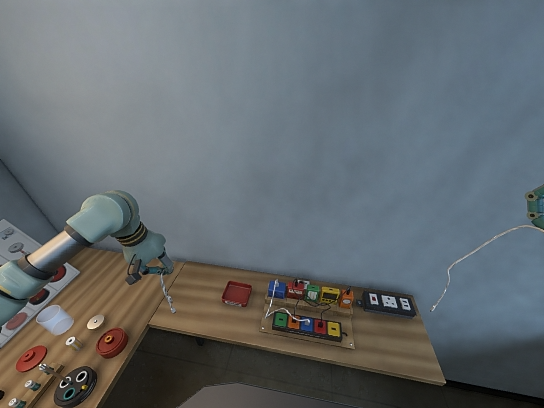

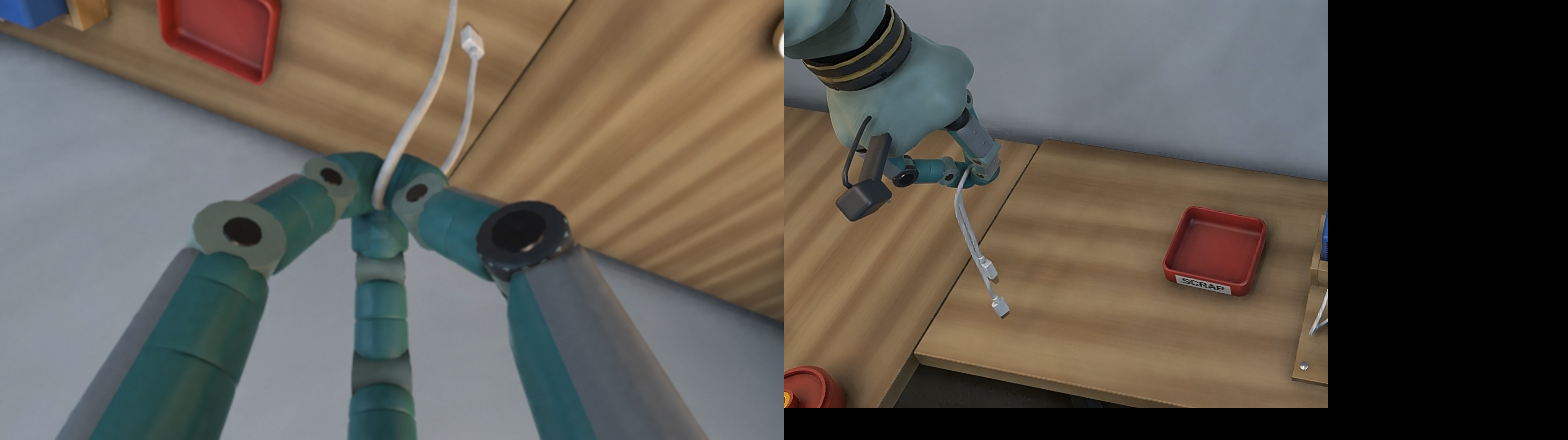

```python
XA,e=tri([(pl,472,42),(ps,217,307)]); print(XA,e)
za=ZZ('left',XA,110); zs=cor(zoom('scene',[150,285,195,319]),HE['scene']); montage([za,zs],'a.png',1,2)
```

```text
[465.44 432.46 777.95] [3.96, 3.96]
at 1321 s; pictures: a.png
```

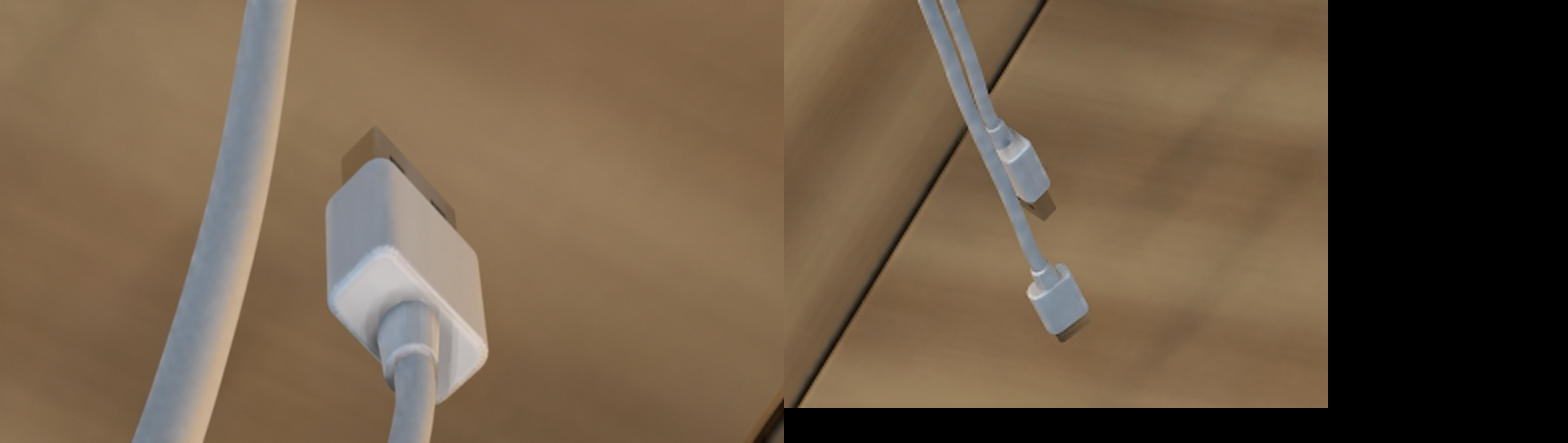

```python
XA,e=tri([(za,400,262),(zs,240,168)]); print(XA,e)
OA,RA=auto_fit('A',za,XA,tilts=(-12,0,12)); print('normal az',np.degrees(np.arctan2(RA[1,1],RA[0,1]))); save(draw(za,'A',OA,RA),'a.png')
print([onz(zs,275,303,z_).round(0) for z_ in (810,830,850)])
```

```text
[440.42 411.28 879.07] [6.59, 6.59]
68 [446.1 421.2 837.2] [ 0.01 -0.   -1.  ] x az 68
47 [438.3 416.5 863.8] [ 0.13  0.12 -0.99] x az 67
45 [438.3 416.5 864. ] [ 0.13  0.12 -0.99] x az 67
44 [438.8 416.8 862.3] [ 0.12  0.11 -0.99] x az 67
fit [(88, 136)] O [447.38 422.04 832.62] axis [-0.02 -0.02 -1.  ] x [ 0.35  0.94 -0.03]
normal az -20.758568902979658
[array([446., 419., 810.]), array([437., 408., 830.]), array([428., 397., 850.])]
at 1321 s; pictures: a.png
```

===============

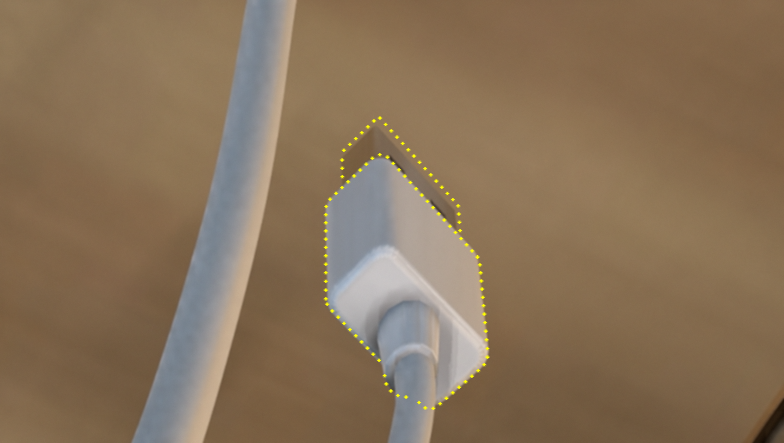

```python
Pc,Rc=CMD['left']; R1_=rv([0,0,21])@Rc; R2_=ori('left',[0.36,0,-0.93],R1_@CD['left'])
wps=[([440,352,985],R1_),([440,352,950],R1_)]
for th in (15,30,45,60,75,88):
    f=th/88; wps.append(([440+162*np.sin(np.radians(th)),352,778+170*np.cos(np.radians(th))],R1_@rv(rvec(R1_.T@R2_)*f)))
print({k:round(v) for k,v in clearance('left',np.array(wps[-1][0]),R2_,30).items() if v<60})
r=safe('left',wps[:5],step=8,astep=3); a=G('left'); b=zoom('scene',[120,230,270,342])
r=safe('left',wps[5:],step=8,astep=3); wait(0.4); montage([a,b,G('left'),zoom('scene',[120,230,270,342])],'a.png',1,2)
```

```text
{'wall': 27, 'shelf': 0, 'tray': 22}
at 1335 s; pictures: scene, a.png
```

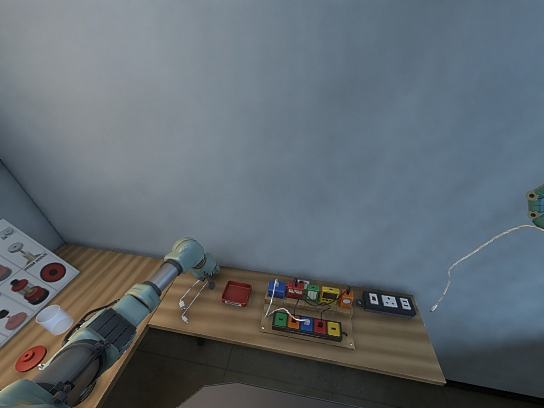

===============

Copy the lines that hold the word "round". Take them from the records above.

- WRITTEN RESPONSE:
print([onz(zs,275,303,z_).round(0) for z_ in (810,830,850)])
print({k:round(v) for k,v in clearance('left',np.array(wps[-1][0]),R2_,30).items() if v<60})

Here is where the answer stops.